My response is based solely on the limited information contained in the question. It is not meant to substitute your attorney's advice.

Asker

Posted

Her parents are in a very good financial situation and I don't think they would allow the house to go under as long as her name is on it. As far as the support goes, what does our income differential have to be in order for her to realistically have a case. I made more than her by about 10 k a year when we were together but since then I relocated and have a different job. My guess is currently we make about the same amount of money, she may even make a little more in terms of base salary.

Posted

if you are represented by counsel in your divorce proceeding this is a question for them.

If you decide not to pay it will probably cause you difficultly in your divorce and negatively affect your credit if the house goes into foreclosure. You are responsible for the mortgage until it is paid in full or your name is taken off the mortgage contract.

Posted

I agree with and defer to the advice of Attorney Silverman. One additional comment I would add is that you not only are liable for half the mortgage loan payment, but the entire thing (as is your wife). If the payments are not made by someone, the lender will not care who lives in the house, what local rules say, or even what the PA Divorce Code says. I have seen these types of foreclosure cases go on for years and destroy both party's credit because of the complications inherent in unresolved marital battles.

Posted

There is no law that the house has to be sold ever as part of a divorce. The house will simply be listed as an asset and the mortgage and any home equity loans will be listed as debts that need to be divided either by agreement or by a court order after a hearing. Unless she has sought and obtained a court order requiring you to pay the mortgage then you have no legal obligation to her to pay the mortgage, but you do still have a legal obligation to the lender if your name is on the mortgage so if you stop paying and she doesn't pay you will ruin your credit and maybe lose a valuable marital asset to foreclosure. However, in theory she owes you half of the fair market rental value for the house since she the one living there and if she wasn't living there it could be rented out.

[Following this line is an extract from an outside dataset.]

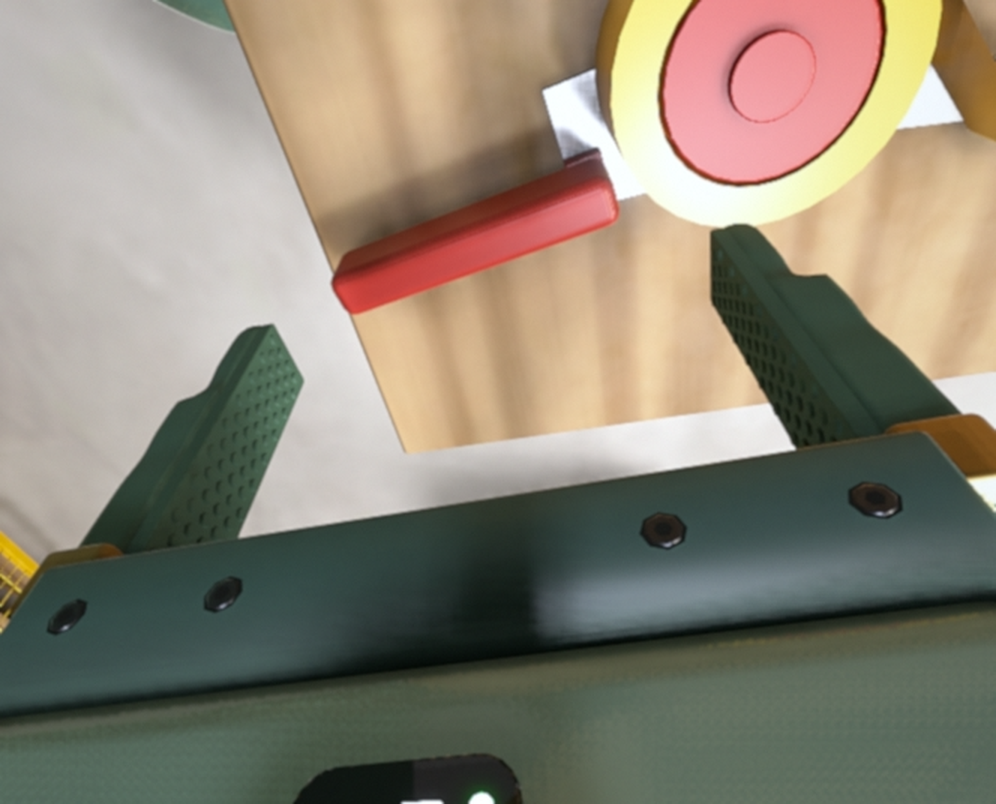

Therefore, later on when property is being divided you can seek reimbursement for all of the payments you have made towards the mortgage for the time you were not living there. On the other hand, she can argue that you would have owed her spousal support and that your payments towards half the mortgage were instead of spousal support. So it is true that if you stop paying half the mortgage she can take you for spousal support. If you do not have children, spousal support is 40% of the difference between your net monthly incomes. Therefore, you should compare what you are paying for half the mortgage to what you would be paying if you were paying spousal support before making a decision to stop paying the mortgage.

The above answer is intended solely for general informational purposes and does not create an attorney client relationship. You should consult with an experienced attorney regarding all of the details of your particular situation before taking action.

Asker

Posted

Thank you Ma'am, so for example lets say my net monthly income is $2000 and her net income is $1800 I would only owe her $80 per month? 40% of the $200 difference?

Jeanne B. Costopoulos

Jeanne B. Costopoulos

Posted

That would be the spousal support. However, she could also seek a mortgage contribution if the mortgage payment is over 25% of her net per month in which case you would pay the $80 plus the mortgage contribution - depends on the incomes and the mortgage amount.

Asker

Posted

So then basically I am legally obligated because it is more than 25% of her net income.

Asker

Posted

I guess just because she asks for mortgage assistance doesn't mean that the judge would grant her 50% like I am paying now. Really if you add up possible spousal support and possible mortgage assistance it still may come out to less than what I am paying now. Am I wrong in thinking that is a possibility?

Jeanne B. Costopoulos

Jeanne B. Costopoulos

Posted

It could come out to less, but it could also come out slightly higher. You should meet with an attorney to discuss the specifics and to run some calculations to determine your best course of action.